On 23 November 1978 a monument dedicated to Sudmalis was erected in Liepāja on Komsomol Square (Komjaunatnes laukums; present-day Jānis Čakste Square). The sculptors of the monument were Vilnis Albergs and Gaida Grundberga; its architects were O. Ostenbergs and I. Strautmanis. Following the restoration of Latvia's independence, on 21 July 1995 the statue of Sudmalis was relocated to the park of the Liepāja Museum. One of the driving forces behind the move was local LNNK activist Voldemārs Prancāns, who disliked the fact that the monument had become a meeting place for the local Interfront and others who had opposed Latvia's renewed independence from the USSR.

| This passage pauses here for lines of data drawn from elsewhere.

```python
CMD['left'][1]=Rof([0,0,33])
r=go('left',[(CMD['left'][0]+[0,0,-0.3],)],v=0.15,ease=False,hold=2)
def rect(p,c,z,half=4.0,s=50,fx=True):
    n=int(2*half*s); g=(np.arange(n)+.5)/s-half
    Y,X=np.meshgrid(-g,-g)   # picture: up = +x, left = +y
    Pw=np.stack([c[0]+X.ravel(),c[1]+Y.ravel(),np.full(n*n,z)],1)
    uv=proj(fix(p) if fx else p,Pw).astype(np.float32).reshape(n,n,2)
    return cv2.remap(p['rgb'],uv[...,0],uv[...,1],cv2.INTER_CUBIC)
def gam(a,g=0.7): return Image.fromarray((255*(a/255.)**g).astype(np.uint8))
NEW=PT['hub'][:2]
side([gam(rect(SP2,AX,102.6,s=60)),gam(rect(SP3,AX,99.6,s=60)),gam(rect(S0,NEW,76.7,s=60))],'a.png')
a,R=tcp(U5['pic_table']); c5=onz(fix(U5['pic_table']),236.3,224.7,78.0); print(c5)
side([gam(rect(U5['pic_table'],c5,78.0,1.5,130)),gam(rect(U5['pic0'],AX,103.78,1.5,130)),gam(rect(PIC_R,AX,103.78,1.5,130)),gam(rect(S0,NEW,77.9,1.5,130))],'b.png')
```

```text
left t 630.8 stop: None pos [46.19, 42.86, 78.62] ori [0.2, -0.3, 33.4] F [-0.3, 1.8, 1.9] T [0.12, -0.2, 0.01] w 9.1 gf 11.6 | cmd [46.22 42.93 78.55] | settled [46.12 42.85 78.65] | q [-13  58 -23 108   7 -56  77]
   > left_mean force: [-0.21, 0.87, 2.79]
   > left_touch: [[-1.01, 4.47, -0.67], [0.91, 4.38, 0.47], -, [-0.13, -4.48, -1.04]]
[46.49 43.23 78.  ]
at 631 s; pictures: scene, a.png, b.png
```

A bronze bust of Imants Sudmalis once stood in Riga near the Riga Castle, but was dismantled in the 1990s. There is also a memorial stone to Sudmalis (erected in 1962) at the Draudzības kurgāns (Burial-mound of Friendship) near Zilupe on the Latvian–Russian–Belarusian border.

Schools, Pioneer youth organizations, streets, kolhozes, and a vessel in the Soviet fishing fleet were named for Sudmalis. In 1968 an oil tanker built in Kerch was named for him. As of 2006 this tanker sailed under the flag of Belize.